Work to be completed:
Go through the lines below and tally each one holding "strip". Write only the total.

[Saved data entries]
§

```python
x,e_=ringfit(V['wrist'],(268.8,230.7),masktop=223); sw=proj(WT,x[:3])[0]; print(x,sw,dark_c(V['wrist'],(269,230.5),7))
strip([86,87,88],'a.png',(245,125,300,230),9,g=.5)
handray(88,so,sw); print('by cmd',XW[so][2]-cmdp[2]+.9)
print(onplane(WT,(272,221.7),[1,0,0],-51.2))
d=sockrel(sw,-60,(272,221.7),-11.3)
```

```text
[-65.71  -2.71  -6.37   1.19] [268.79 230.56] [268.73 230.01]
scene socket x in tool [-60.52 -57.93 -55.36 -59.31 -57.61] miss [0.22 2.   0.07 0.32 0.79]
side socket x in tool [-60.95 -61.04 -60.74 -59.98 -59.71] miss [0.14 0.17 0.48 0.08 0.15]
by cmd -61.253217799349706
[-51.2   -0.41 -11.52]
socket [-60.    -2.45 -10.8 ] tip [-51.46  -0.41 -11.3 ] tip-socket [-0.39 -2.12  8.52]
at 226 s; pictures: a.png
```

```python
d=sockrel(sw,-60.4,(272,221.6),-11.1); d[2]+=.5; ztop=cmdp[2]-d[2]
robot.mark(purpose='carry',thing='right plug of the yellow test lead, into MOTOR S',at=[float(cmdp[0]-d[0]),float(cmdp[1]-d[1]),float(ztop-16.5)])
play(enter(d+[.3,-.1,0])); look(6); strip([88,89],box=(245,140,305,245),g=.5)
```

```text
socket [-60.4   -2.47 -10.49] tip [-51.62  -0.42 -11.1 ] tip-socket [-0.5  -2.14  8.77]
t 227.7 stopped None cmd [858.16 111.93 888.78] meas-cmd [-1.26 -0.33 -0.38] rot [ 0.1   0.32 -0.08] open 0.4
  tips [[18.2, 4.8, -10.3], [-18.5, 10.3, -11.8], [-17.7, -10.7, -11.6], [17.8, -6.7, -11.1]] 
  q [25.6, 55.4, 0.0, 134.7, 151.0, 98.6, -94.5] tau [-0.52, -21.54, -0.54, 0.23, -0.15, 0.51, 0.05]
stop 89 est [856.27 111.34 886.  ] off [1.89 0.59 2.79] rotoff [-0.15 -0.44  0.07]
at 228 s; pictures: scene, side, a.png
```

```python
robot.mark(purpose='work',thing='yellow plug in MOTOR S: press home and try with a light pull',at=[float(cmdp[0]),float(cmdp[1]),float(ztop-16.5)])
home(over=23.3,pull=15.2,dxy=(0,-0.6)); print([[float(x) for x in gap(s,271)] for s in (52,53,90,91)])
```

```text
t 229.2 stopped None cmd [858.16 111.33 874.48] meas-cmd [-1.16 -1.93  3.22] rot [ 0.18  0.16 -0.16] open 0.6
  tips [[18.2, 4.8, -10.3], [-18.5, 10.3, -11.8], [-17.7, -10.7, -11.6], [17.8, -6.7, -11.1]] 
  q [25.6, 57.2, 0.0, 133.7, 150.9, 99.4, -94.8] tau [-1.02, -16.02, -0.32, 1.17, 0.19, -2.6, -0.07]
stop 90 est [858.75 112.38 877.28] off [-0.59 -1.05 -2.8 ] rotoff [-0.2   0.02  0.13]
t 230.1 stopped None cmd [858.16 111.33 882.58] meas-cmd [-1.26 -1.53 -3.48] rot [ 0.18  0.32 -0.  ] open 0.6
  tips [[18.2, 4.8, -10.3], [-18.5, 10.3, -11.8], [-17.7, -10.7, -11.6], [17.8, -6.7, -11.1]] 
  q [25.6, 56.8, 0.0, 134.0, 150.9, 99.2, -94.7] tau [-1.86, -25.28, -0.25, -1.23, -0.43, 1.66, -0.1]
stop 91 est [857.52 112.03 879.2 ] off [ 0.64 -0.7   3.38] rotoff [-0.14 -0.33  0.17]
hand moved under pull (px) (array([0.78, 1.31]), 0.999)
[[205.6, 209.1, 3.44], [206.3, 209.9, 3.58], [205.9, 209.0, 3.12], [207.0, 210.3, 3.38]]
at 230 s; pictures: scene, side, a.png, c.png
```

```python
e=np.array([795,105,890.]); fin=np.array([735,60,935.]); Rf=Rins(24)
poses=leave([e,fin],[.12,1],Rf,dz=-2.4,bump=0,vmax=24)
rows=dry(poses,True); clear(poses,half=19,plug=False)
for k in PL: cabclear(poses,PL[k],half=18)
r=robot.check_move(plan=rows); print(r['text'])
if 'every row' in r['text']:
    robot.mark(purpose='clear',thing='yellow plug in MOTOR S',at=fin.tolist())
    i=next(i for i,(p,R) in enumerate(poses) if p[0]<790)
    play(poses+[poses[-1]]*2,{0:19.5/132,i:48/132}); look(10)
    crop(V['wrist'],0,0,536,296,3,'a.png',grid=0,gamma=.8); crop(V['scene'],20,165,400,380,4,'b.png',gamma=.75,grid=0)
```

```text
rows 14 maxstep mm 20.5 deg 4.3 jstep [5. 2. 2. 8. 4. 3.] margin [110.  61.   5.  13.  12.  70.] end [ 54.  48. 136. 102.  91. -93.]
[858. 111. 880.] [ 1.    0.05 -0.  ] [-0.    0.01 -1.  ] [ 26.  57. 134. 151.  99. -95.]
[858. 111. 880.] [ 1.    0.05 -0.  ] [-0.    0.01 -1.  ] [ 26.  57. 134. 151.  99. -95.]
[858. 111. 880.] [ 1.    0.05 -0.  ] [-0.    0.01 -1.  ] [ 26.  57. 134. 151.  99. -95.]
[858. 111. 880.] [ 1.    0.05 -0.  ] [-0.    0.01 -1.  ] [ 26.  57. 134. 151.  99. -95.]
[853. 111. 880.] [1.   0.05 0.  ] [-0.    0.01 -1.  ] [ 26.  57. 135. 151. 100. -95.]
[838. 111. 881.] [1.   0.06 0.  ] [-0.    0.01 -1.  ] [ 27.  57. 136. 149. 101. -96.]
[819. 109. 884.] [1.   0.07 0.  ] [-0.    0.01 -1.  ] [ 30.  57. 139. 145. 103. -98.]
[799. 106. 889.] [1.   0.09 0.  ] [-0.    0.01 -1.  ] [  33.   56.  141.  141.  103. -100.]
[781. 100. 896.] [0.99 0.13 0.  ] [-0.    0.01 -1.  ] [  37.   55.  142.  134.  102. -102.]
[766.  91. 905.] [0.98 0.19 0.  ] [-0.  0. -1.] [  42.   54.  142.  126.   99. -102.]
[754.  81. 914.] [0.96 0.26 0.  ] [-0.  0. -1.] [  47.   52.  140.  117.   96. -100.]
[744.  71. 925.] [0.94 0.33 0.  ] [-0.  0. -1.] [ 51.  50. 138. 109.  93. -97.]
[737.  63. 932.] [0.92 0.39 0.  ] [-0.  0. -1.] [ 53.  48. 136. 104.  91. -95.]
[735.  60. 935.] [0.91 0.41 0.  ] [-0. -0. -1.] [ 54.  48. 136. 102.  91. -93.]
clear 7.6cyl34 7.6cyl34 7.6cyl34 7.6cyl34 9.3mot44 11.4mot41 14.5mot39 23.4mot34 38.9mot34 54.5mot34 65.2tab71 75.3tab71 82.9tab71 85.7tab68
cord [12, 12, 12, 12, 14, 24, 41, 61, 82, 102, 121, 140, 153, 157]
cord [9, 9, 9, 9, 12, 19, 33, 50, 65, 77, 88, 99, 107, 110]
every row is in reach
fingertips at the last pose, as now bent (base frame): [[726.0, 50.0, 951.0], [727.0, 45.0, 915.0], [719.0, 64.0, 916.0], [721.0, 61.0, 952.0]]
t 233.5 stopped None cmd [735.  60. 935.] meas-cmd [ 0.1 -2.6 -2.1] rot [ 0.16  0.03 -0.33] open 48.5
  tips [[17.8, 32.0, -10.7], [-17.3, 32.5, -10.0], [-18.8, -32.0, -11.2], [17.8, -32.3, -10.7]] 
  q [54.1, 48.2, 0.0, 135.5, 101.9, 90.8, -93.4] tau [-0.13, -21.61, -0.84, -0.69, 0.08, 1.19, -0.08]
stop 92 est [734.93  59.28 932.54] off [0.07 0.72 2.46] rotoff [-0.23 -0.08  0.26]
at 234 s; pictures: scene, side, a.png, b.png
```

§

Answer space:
2